Meet Hanan’s family

Hussein also has a cousin (another Hussein!) with teenage daughters who speak good English.

When their family farm and flower greenhouse was utterly destroyed in a bombing campaign, they too fled to Beirut. For over five years, they too have struggled to keep body and mind together as stateless refugees with no rights or resources. 

Thanks to WhatsApp, their outgoing seventeen-year-old, Hanan, proved to be an invaluable translator for us in the early days of our first sponsorship. When we and the Al Essas needed help — whether it was in an Emergency Room or a Superstore aisle — Hanan would always make herself available, patiently translating Arabic to English, or vice versa — from half-way around the world.

Since getting to know Hanan and her family, we’ve come to learn that she and her teenage sisters are exceptional and ambitious science students, with big dreams (Nawal, who is nineteen, graduated high school last year with top marks). But as it is, such dreams have taken a back seat to day-to-day fears, like whether they’ll have a roof over their heads.

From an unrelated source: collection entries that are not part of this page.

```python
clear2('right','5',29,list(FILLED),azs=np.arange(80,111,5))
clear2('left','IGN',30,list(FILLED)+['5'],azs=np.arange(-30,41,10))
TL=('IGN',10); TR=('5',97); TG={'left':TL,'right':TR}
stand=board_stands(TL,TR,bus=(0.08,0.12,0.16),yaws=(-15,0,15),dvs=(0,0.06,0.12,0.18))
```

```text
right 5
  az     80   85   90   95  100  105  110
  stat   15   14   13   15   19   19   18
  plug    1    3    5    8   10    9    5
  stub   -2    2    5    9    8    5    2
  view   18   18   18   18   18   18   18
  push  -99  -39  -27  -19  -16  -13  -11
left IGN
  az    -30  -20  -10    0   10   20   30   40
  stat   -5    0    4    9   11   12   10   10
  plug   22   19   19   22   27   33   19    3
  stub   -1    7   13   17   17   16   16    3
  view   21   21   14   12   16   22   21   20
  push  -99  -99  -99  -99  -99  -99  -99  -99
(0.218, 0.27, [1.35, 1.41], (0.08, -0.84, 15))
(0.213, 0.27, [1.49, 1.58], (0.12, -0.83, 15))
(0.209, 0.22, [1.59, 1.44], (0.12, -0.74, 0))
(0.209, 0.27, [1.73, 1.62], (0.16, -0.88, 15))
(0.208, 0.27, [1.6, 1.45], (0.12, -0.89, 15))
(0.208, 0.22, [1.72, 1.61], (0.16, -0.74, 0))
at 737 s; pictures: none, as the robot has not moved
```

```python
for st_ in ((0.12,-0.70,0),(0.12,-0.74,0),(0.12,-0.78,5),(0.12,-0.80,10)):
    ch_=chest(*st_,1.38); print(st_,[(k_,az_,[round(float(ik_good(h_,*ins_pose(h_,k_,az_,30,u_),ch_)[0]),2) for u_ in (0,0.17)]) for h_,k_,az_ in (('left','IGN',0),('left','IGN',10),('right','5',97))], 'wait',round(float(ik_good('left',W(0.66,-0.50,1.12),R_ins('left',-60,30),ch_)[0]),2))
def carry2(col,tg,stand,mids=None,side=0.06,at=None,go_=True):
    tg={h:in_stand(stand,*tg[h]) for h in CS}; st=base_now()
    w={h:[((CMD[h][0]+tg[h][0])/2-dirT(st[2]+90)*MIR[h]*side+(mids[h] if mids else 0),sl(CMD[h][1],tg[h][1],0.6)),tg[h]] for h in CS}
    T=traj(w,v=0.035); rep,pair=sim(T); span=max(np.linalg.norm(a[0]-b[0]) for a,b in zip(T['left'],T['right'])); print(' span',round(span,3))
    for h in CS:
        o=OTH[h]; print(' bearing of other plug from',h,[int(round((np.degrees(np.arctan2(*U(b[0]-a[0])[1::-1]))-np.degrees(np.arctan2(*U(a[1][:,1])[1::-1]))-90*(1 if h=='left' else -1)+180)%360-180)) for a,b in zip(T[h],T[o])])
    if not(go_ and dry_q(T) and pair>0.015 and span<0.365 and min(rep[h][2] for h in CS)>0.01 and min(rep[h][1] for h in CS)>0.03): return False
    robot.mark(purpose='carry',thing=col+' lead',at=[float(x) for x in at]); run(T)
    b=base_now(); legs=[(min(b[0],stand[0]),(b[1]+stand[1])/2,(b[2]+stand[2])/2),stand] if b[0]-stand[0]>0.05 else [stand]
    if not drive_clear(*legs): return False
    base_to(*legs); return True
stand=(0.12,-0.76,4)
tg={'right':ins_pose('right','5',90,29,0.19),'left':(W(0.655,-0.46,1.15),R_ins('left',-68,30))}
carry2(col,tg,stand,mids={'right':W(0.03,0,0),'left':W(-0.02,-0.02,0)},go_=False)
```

Their father, who finds himself unable to afford to even keep his kids in school, expressed it this way:

I am not an educated person, but my family had dreams. So I went to the city to bring in more money, and I was building this life for them. Then the war came, and took everything, and now we are here in Lebanon, unable to start all over.

I don’t want my kids to grow up feeling like strangers in their own land. I am afraid that, like me, they will remain uneducated.

For my children, I dream of an education that allows them to contribute, and a place where they can feel like they belong. 

Hanan has been a tremendous help to us, and now it’s time for us to return the favour.